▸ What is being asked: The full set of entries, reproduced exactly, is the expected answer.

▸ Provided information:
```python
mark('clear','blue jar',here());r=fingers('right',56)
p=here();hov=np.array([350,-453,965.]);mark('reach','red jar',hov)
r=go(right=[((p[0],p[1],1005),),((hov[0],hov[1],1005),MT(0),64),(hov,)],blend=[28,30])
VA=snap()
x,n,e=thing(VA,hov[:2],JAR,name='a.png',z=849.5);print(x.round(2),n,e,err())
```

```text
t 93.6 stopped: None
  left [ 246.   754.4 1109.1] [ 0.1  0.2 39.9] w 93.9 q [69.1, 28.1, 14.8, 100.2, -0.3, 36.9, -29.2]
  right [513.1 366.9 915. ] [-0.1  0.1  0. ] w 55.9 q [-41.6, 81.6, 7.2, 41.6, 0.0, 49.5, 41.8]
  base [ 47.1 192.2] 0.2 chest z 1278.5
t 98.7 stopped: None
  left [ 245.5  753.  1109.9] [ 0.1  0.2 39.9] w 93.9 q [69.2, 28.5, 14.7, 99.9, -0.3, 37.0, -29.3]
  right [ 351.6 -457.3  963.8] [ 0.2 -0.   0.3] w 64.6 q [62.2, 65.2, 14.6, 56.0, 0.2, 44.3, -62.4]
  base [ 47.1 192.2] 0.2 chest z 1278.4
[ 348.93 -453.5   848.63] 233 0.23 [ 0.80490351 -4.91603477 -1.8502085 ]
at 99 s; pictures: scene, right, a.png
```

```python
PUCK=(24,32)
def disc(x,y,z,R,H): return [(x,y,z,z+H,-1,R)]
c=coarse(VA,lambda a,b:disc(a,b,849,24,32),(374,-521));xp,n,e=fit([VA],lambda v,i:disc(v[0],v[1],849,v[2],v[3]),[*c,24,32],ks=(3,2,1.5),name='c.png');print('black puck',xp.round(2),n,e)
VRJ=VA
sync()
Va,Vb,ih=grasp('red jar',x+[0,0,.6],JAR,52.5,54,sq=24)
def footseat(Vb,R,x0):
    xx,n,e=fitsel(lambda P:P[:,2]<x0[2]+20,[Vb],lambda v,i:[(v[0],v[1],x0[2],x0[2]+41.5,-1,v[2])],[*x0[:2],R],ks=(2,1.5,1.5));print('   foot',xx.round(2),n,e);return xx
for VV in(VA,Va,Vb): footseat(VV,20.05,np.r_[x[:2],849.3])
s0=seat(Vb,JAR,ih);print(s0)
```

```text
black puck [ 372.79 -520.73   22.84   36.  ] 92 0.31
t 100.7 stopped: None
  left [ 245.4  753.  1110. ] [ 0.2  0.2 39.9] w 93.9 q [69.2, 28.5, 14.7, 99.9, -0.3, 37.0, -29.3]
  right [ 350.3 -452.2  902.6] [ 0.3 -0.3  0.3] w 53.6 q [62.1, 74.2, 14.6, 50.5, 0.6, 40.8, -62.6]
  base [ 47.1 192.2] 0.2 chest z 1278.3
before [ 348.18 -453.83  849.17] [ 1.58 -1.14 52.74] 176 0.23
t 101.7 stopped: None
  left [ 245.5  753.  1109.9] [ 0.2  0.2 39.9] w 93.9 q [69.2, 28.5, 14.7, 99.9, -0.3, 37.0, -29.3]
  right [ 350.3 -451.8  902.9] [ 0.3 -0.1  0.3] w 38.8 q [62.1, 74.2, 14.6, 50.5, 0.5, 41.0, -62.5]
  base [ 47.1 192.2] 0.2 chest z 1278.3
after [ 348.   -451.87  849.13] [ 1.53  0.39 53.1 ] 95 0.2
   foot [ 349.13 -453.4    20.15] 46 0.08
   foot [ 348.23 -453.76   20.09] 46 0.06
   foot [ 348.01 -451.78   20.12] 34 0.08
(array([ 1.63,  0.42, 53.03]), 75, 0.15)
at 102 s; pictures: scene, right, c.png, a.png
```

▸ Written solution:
```python
mark('clear','blue jar',here());r=fingers('right',56)
p=here();hov=np.array([350,-453,965.]);mark('reach','red jar',hov)
r=go(right=[((p[0],p[1],1005),),((hov[0],hov[1],1005),MT(0),64),(hov,)],blend=[28,30])
VA=snap()
x,n,e=thing(VA,hov[:2],JAR,name='a.png',z=849.5);print(x.round(2),n,e,err())
```

```text
t 93.6 stopped: None
  left [ 246.   754.4 1109.1] [ 0.1  0.2 39.9] w 93.9 q [69.1, 28.1, 14.8, 100.2, -0.3, 36.9, -29.2]
  right [513.1 366.9 915. ] [-0.1  0.1  0. ] w 55.9 q [-41.6, 81.6, 7.2, 41.6, 0.0, 49.5, 41.8]
  base [ 47.1 192.2] 0.2 chest z 1278.5
t 98.7 stopped: None
  left [ 245.5  753.  1109.9] [ 0.1  0.2 39.9] w 93.9 q [69.2, 28.5, 14.7, 99.9, -0.3, 37.0, -29.3]
  right [ 351.6 -457.3  963.8] [ 0.2 -0.   0.3] w 64.6 q [62.2, 65.2, 14.6, 56.0, 0.2, 44.3, -62.4]
  base [ 47.1 192.2] 0.2 chest z 1278.4
[ 348.93 -453.5   848.63] 233 0.23 [ 0.80490351 -4.91603477 -1.8502085 ]
at 99 s; pictures: scene, right, a.png
```

```python
PUCK=(24,32)
def disc(x,y,z,R,H): return [(x,y,z,z+H,-1,R)]
c=coarse(VA,lambda a,b:disc(a,b,849,24,32),(374,-521));xp,n,e=fit([VA],lambda v,i:disc(v[0],v[1],849,v[2],v[3]),[*c,24,32],ks=(3,2,1.5),name='c.png');print('black puck',xp.round(2),n,e)
VRJ=VA
sync()
Va,Vb,ih=grasp('red jar',x+[0,0,.6],JAR,52.5,54,sq=24)
def footseat(Vb,R,x0):
    xx,n,e=fitsel(lambda P:P[:,2]<x0[2]+20,[Vb],lambda v,i:[(v[0],v[1],x0[2],x0[2]+41.5,-1,v[2])],[*x0[:2],R],ks=(2,1.5,1.5));print('   foot',xx.round(2),n,e);return xx
for VV in(VA,Va,Vb): footseat(VV,20.05,np.r_[x[:2],849.3])
s0=seat(Vb,JAR,ih);print(s0)
```

```text
black puck [ 372.79 -520.73   22.84   36.  ] 92 0.31
t 100.7 stopped: None
  left [ 245.4  753.  1110. ] [ 0.2  0.2 39.9] w 93.9 q [69.2, 28.5, 14.7, 99.9, -0.3, 37.0, -29.3]
  right [ 350.3 -452.2  902.6] [ 0.3 -0.3  0.3] w 53.6 q [62.1, 74.2, 14.6, 50.5, 0.6, 40.8, -62.6]
  base [ 47.1 192.2] 0.2 chest z 1278.3
before [ 348.18 -453.83  849.17] [ 1.58 -1.14 52.74] 176 0.23
t 101.7 stopped: None
  left [ 245.5  753.  1109.9] [ 0.2  0.2 39.9] w 93.9 q [69.2, 28.5, 14.7, 99.9, -0.3, 37.0, -29.3]
  right [ 350.3 -451.8  902.9] [ 0.3 -0.1  0.3] w 38.8 q [62.1, 74.2, 14.6, 50.5, 0.5, 41.0, -62.5]
  base [ 47.1 192.2] 0.2 chest z 1278.3
after [ 348.   -451.87  849.13] [ 1.53  0.39 53.1 ] 95 0.2
   foot [ 349.13 -453.4    20.15] 46 0.08
   foot [ 348.23 -453.76   20.09] 46 0.06
   foot [ 348.01 -451.78   20.12] 34 0.08
(array([ 1.63,  0.42, 53.03]), 75, 0.15)
at 102 s; pictures: scene, right, c.png, a.png
```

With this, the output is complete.